Die meisten Viruserkrankungen werden nicht durch die Muttermilch auf das Kind übertragen, sondern durch Einatmen oder durch Haut- bzw. Schleimhautkontakt. Infektionen von der Mutter zum Kind sind meist vertikale Übertragungen und können in der Schwangerschaft, bei der Geburt oder während der Stillzeit auftreten. Da Viren intrazellulär leben und Muttermilch Zellen enthält, gibt es auch Übertragungen durch die Muttermilch, mit unterschiedlichem Risiko für das Kind.

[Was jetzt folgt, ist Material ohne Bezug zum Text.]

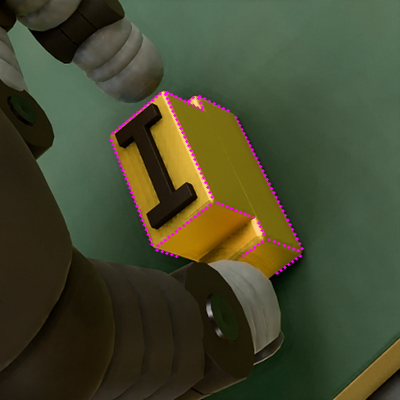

Berücksichtigt werden muss dabei, ob sich die Mutter vor, während oder nach der Schwangerschaft infiziert hat. Erkrankt die Mutter, werden die von der erkrankten Mutter gegen den aktuellen Infekt gebildeten unspezifischen und spezifischen Antikörper zeitgleich über die Muttermilch an das Kind weitergegeben. Somit ist das Kind in vielen Fällen vor diesen Erkrankungen geschützt (besonders ausgeprägt z.B. bei viraler Darminfektion durch Rota-Viren). Unterbricht man in diesem Fall das Stillen, erkrankt das Kind unter Umständen eher. Hinzu kommen noch die allgemeinen Risiken der Formulanahrung, wenn nicht gestillt wird.
Bei den meisten banalen Virusinfektionen des Alltags kann und soll das Kind daher uneingeschränkt weitergestillt werden.

Viren werden sicher durch Pasteurisieren der Muttermilch abgetötet, nicht aber durch Einfrieren. Durch Einfrieren wird lediglich die Virenanzahl verringert, die Infektiosität kann jedoch nach dem Auftauen durch veränderte immunologische Eigenschaften der Muttermilch ansteigen. Pasteurisieren (nach Holder: 62,5°C für 30 Minuten oder mit der HTST-Methode: 72°C für 15 Sekunden) verändert andererseits die biologischen Eigenschaften der Muttermilch, ist aber dennoch eine bessere Alternative als Formulanahrung, wenn Muttermilch als Übertragungsweg eine bedeutende Rolle spielt.

Im Folgenden informieren wir Sie über einige spezielle Virusinfektionen, deren Übertragung durch Muttermilch bekannt ist oder die häufig Fragen bei Ärzt*innen und medizinischem Fachpersonal aufwerfen, wenn sie stillende Mütter mit diesen Erkrankungen betreuen.

SARS-CoV2/ COVID-19 (Coronavirus)

Seit Anfang 2020 hält COVID-19 die Welt in Atem. Wir haben schon früh zwei Artikel zusammengestellt, die für Fachpersonal und Eltern alle wichtigen Fragen beantworten sollen, die rund um Schwangerschaft, Geburt und Stillzeit im Zusammenhang mit dem neuartigen Coronavirus auftreten. Beide Artikel werden regelmäßig aktualisiert.
Dabei stützen wir uns auf die Empfehlungen international anerkannter Institutionen und auf die Empfehlungen der deutschsprachigen Fachgesellschaften.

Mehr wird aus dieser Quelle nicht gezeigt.